Published September 30, 2017 11:59AM (EDT)

Author Norman Mailer speaks at an anti-war rally at the bandshell in New York's Central Park, March 26, 1966.
Author Norman Mailer speaks at an anti-war rally at the bandshell in New York's Central Park, March 26, 1966.

This article originally appeared on AlterNet.

AlterNet

“[Ken Burns’ and Lynn Novick’s documentary] The Vietnam War . . . will doubtless shape popular memory of the conflict for years to come,” writes the veteran activist and historian Maurice Isserman in Dissent. Although Isserman praises the television series, now showing nightly on PBS, for exposing the war’s duplicity and brutality, he laments that its depiction of anti-war protesters leaves “the impression that hundreds of thousands of Americans . . . were indeed swearing allegiance to Chairman Mao . . . rather than, say, exercising the rights and responsibilities of citizens to challenge a war that they regarded as inconsistent with American interests and values.”

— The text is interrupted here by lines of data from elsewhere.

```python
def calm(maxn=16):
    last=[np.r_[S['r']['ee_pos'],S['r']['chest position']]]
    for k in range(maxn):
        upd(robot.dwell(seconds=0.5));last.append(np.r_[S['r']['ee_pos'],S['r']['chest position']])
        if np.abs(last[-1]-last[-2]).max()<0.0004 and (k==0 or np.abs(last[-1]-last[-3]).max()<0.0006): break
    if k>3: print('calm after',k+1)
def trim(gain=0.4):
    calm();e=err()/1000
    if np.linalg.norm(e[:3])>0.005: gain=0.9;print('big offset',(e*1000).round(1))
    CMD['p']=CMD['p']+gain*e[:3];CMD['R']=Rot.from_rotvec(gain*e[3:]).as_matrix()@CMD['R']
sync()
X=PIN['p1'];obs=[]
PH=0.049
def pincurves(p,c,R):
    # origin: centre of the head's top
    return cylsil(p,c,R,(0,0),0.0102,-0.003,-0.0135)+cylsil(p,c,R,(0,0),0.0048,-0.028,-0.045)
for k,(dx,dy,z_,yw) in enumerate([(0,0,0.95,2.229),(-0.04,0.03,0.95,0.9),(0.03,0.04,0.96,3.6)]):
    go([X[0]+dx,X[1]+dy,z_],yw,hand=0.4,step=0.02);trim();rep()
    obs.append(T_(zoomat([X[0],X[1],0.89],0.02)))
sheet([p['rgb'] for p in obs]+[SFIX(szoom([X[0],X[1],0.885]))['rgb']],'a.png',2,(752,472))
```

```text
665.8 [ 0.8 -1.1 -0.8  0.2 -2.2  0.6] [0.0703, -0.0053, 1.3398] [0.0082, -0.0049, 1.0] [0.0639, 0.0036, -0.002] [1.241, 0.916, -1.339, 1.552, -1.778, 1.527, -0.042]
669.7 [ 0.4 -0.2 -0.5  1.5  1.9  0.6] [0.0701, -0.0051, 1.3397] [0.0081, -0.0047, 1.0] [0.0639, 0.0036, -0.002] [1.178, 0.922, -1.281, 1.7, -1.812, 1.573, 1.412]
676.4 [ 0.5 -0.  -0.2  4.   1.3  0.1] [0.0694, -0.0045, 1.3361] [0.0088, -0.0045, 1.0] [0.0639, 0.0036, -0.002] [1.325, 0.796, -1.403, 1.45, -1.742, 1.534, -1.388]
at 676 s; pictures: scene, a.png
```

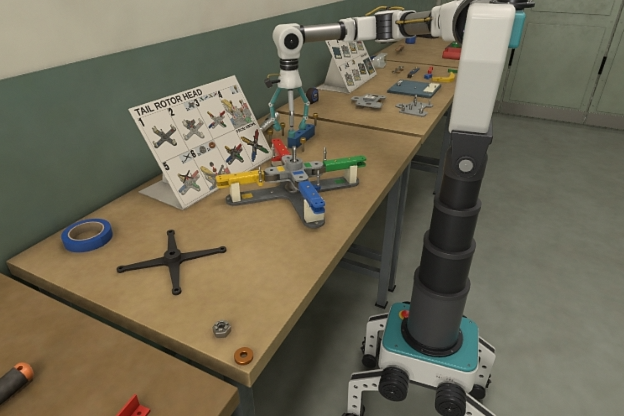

Negative depictions of anti-war protesters in 1969 anticipated denigrations of Iraq war opponents in 2003 and of today’s campus protestors against racism and sexism – and soon, very possibly, another blundering war. While some protesters do act counter-productively and destructively, Isserman is right to warn that caricatures of them are even more destructive to democracy.

I've previously written about my own first encounter with brave, constructive anti-Vietnam war protest one wintry morning in 1968. Since the September 25 episode of The Vietnam War does emphasize what was wrong in the anti-war movement, let me say something about what was right.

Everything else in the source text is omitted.